I can see this becoming a bit of a monthly treat for me but at some point I want to try a few other companies too.

Monday and Tuesday's photos:

This was Monday's breakfast and it was delicious.

Monday's lunch:  a sort of quichy thing.  I lined the little dish with finely sliced courgette and it worked very well indeed.

No photos of what I had for the unplanned dinner Monday evening.
Yesterday's breakfast was fruit - apple, pear and banana
Lunch was what I had planned for Monday dinner - sausage not pasta.
Again, no photos as I was very busy and eating on the run, so to speak.
And dinner.  A Slimwell ready meal but the best bit is that it was the first fresh runner beans of the year, picked in Dad's garden and brought home.  And they were so, so good.
Dessert was a Mullerlight


It's amazing how much good stuff one can have and still keep the calories under control!

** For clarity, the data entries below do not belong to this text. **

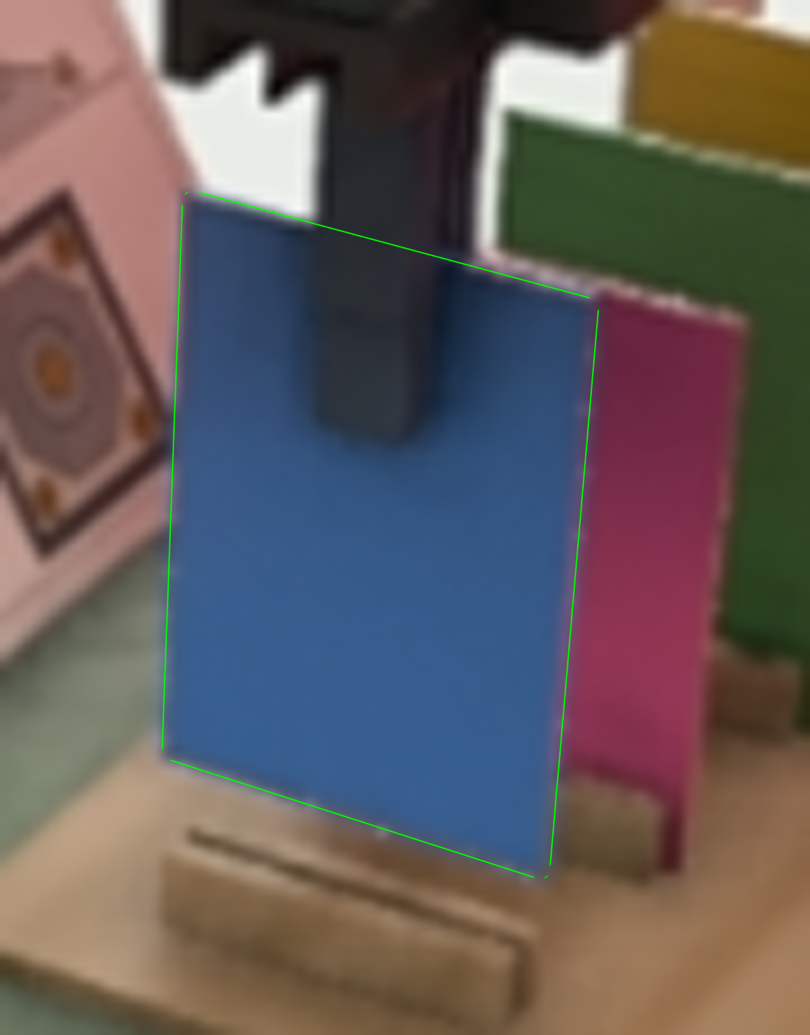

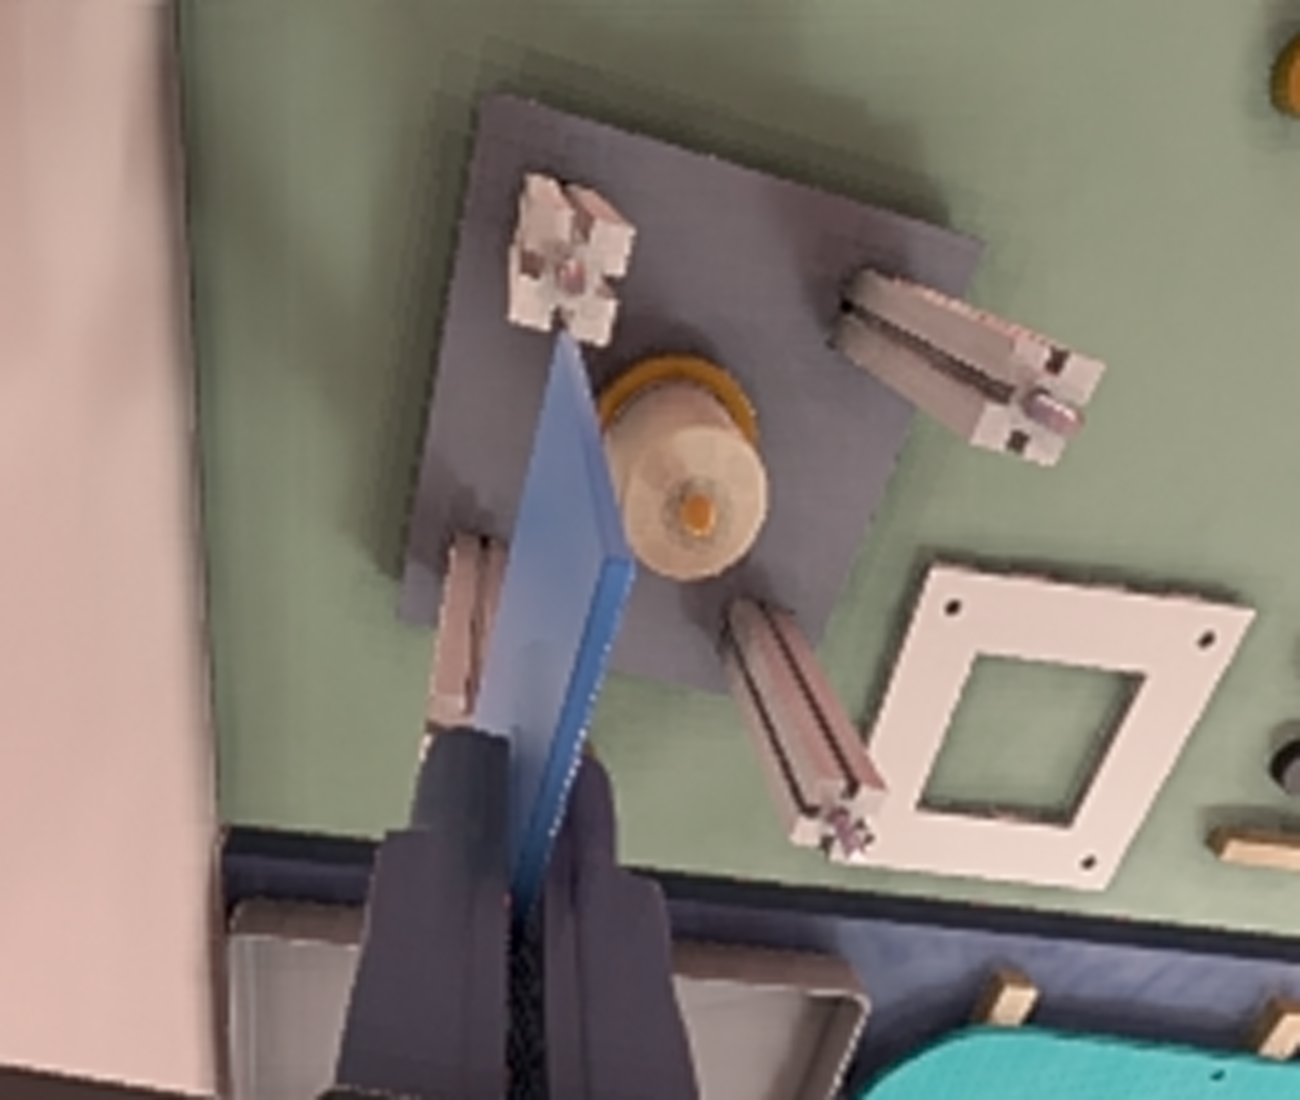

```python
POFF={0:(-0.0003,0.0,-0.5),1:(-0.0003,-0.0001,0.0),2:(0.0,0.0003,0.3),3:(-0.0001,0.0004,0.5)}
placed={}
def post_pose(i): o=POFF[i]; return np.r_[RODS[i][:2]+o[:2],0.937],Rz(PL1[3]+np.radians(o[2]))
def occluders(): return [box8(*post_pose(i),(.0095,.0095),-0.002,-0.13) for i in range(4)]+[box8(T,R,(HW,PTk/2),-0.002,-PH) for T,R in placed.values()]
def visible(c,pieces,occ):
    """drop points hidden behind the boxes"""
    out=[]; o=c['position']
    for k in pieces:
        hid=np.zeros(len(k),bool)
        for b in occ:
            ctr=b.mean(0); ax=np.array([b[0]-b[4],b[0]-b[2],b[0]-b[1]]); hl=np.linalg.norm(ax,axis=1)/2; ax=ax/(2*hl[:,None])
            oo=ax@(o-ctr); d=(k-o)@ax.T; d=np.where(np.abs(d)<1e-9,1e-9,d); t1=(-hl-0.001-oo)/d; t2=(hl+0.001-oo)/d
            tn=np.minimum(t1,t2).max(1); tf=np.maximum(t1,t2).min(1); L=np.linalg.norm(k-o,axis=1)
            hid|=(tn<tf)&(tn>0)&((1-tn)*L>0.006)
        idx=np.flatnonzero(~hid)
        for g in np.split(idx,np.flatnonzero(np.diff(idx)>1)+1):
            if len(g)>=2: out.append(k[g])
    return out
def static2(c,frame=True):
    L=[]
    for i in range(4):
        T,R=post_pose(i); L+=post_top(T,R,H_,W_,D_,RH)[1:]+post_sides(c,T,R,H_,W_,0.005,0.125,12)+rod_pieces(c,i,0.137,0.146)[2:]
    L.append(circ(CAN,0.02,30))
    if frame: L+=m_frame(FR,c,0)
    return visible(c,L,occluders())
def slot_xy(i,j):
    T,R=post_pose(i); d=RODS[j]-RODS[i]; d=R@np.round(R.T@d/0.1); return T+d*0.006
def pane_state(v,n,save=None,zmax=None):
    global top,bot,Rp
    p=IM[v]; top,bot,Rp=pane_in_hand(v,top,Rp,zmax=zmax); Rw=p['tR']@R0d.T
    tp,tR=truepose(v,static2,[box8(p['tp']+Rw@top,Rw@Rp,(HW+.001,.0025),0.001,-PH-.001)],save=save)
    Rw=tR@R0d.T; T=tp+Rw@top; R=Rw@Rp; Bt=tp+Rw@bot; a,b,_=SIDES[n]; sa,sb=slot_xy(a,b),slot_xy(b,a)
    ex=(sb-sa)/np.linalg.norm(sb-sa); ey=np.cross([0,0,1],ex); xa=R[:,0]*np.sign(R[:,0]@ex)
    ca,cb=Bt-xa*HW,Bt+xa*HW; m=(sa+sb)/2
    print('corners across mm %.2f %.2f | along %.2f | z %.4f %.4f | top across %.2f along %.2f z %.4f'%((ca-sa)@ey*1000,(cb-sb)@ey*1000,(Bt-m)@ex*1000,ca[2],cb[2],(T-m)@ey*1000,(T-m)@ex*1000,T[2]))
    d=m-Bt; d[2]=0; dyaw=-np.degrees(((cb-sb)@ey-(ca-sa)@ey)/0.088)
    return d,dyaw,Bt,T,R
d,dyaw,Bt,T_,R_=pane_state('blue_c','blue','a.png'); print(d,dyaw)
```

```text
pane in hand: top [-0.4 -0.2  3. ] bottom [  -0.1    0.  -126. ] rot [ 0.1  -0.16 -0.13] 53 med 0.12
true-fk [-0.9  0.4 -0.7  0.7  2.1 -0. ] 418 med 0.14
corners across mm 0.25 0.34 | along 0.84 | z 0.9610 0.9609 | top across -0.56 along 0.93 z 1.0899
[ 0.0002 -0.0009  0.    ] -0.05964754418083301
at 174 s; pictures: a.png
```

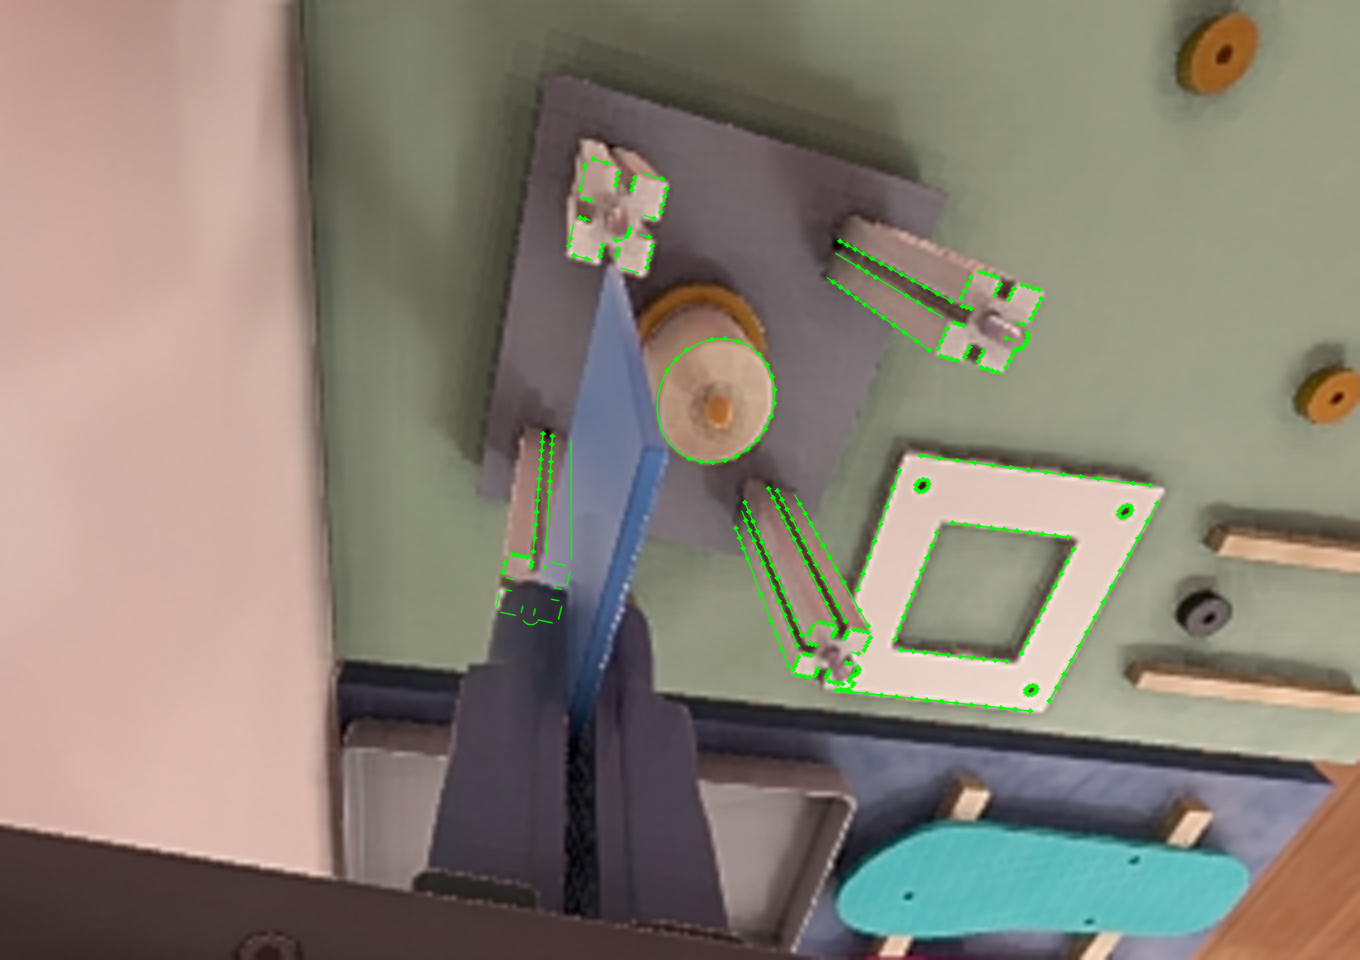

Today's plans:  I'm rather enjoying this 'strict' thing.  It is challenging me in a good way, to really think about everything and making sure I have plenty of fruit and veg.
Breakfast and dinner seem rather odd, I know, but I have stuff to use up and I'm not wasting it.

B:  roast dinner soup.
I know . . . but I defrosted it and must either eat it today or chuck it out and I don't want to do that.  I'm not having any extra bits with it, just the soup.
Specific foods for specific meals is just a social convention anyway!
SW:  free - no syns

L:  smoky bbq chicken with a side salad; fruit
What you see on the dinner plate above is about two thirds of the ready meal so I'm having the rest today.  
SW:  I'm calling it half a syn for the chicken (it's less really) and half a syn for some spray salad dressing.  The mixed salad will be pretty much all speed

D:  chicken in orange sauce, stir fry vegetables, konjac rice; yogurt
The first of my chicken challenge meals, this is in the Pinch of Nom Everyday Light book.  It's not on the web site, sadly, so I can't point the way.  It uses xanthan gum as a thickener and, luckily, I have some in the cupboard. 
I've dug the bag of frozen stir fry veg from the depths of the freezer so if I don't feel like using fresh, I have that as a fall back.  I do have the veg for fresh though so it depends on energy levels!  I'll let you know!
SW:  I think the chicken is syn free, one syn for the rice, half a syn for the yogurt

Summary:
The healthy extras do seem to be taking a bit of a battering at the moment but I'm not so fussed really.  They will be back!